It does not agree with Canadian research that concludes the threat of blackleg transmission in current levels of dockage is virtually non-existent.

The Canola Council of Canada has argued it would be impossible to meet China’s proposed one percent dockage rules on a consistent basis.

However, according to a grain industry official who requested anonymity, at least one company has already agreed to those terms.

“Canada sold a few cargoes of one percent dockage canola to China last week, and P&H (Parrish and Heimbecker) was the seller,” he said.

P&H was contacted and had no comment about its sales.
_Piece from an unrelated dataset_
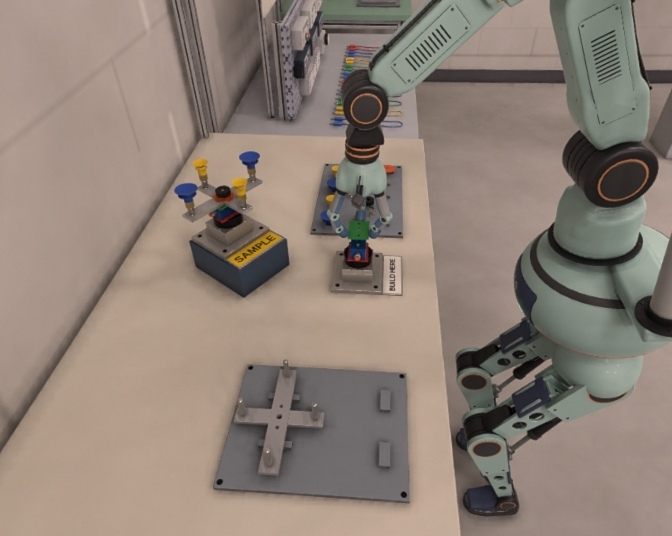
The grain industry official said rumours of the sales are rampant in the Canadian grain trade and have been confirmed by two sources in China.

The deferred delivery sales are for two small shipments amounting to 35,000 tonnes of canola.

“If this is true, then there’s a crack in the armour in regards to the stance the Canadians were taking,” he said.

It bolsters China’s argument that one percent dockage is indeed possible.

Patti Miller, president of the Canola Council of Canada, acknowledged that some trade with China would still occur if the new policy was implemented, but it wouldn’t be anywhere near current volumes of four million tonnes a year.

China accounts for about 40 percent, or $2 billion worth, of Canada’s annual canola seed exports.

“The occasional vessel can obtain one percent, but we don’t believe it’s really feasible for the entire sector to operate at that level,” said Miller.

“If they impose that kind of restriction, we’d see a significant impact on farm incomes, you’d see a significant impact on profitability throughout the supply chain.”

The canola industry contends that forcing grain companies to clean canola down to one percent dockage would slow the grain handling system and reduce terminal capacity for all crops.

Canola seed exports to China have already slowed considerably because of uncertainty over the Sept. 1 deadline.

“Most exporters have not booked past September and so there has been, as I understand it, an increase in oil sales,” said Miller.

The grain industry official said cleaning to one percent is possible, but if the industry starts meeting those terms in shipments to China, it is only a matter of time before importers in Japan, Mexico, Pakistan and the European Union will demand similar treatment.

He said Chinese crush margins are “enormous,” which is why a Chinese importer was able to make a bid so lucrative for one percent dockage canola.

There was hope that Chinese and Canadian government officials would hash out an agreement on the dockage issue during a meeting in Beijing last week, but negotiators left the table without a deal.

“The discussions are continuing, but we left China with no commitment from the Chinese to change their one percent,” said Randy Dennis, chief grain inspector for Canada, who attended the Beijing round of discussions.

Miller remained optimistic a deal will be reached before Sept. 1.